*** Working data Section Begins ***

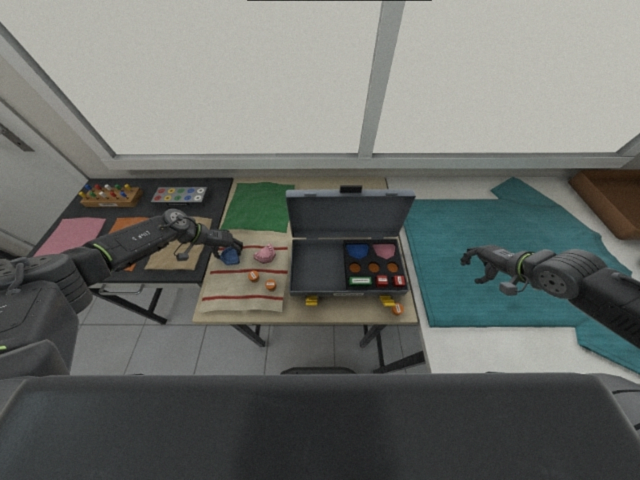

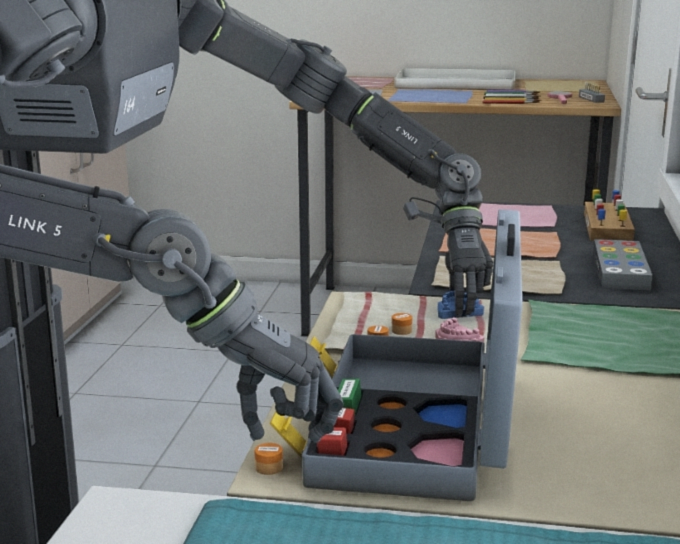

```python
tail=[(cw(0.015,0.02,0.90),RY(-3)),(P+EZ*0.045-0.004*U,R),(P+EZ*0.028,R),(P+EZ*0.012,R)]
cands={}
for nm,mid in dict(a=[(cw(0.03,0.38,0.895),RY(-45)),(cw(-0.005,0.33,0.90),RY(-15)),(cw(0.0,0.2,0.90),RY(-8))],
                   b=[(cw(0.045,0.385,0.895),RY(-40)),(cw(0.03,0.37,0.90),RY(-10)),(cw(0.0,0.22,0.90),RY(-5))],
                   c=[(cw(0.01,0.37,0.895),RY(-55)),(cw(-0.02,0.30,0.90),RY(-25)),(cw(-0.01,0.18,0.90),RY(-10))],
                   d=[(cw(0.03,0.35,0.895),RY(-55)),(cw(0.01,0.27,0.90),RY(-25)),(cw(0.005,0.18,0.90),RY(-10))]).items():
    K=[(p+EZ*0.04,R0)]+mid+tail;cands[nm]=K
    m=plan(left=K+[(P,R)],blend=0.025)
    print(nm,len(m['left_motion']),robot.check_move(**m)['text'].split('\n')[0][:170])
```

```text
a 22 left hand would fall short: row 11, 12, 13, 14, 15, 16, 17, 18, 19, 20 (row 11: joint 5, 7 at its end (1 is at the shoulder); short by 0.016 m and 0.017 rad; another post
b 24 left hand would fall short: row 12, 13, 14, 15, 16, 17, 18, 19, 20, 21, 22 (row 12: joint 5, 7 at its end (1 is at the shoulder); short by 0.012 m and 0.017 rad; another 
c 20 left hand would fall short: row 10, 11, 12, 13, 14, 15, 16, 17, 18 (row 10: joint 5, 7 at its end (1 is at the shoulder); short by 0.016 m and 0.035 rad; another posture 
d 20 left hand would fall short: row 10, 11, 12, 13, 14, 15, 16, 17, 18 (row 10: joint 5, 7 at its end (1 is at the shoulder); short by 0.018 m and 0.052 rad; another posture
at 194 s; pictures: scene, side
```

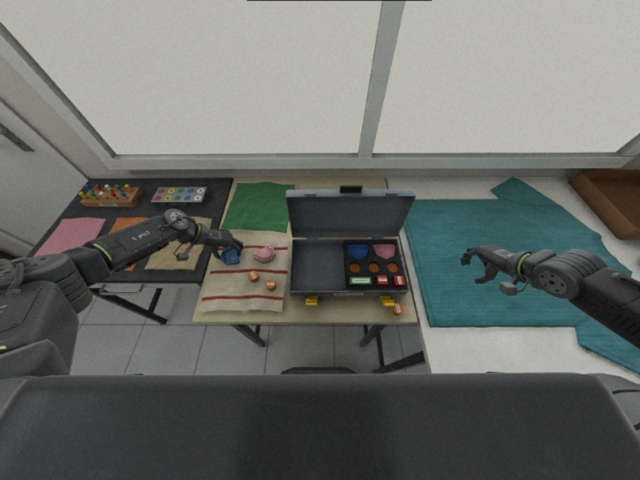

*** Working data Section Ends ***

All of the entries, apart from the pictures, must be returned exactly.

```python
tail=[(cw(0.015,0.02,0.90),RY(-3)),(P+EZ*0.045-0.004*U,R),(P+EZ*0.028,R),(P+EZ*0.012,R)]
cands={}
for nm,mid in dict(a=[(cw(0.03,0.38,0.895),RY(-45)),(cw(-0.005,0.33,0.90),RY(-15)),(cw(0.0,0.2,0.90),RY(-8))],
                   b=[(cw(0.045,0.385,0.895),RY(-40)),(cw(0.03,0.37,0.90),RY(-10)),(cw(0.0,0.22,0.90),RY(-5))],
                   c=[(cw(0.01,0.37,0.895),RY(-55)),(cw(-0.02,0.30,0.90),RY(-25)),(cw(-0.01,0.18,0.90),RY(-10))],
                   d=[(cw(0.03,0.35,0.895),RY(-55)),(cw(0.01,0.27,0.90),RY(-25)),(cw(0.005,0.18,0.90),RY(-10))]).items():
    K=[(p+EZ*0.04,R0)]+mid+tail;cands[nm]=K
    m=plan(left=K+[(P,R)],blend=0.025)
    print(nm,len(m['left_motion']),robot.check_move(**m)['text'].split('\n')[0][:170])
```

```text
a 22 left hand would fall short: row 11, 12, 13, 14, 15, 16, 17, 18, 19, 20 (row 11: joint 5, 7 at its end (1 is at the shoulder); short by 0.016 m and 0.017 rad; another post
b 24 left hand would fall short: row 12, 13, 14, 15, 16, 17, 18, 19, 20, 21, 22 (row 12: joint 5, 7 at its end (1 is at the shoulder); short by 0.012 m and 0.017 rad; another 
c 20 left hand would fall short: row 10, 11, 12, 13, 14, 15, 16, 17, 18 (row 10: joint 5, 7 at its end (1 is at the shoulder); short by 0.016 m and 0.035 rad; another posture 
d 20 left hand would fall short: row 10, 11, 12, 13, 14, 15, 16, 17, 18 (row 10: joint 5, 7 at its end (1 is at the shoulder); short by 0.018 m and 0.052 rad; another posture
at 194 s; pictures: scene, side
```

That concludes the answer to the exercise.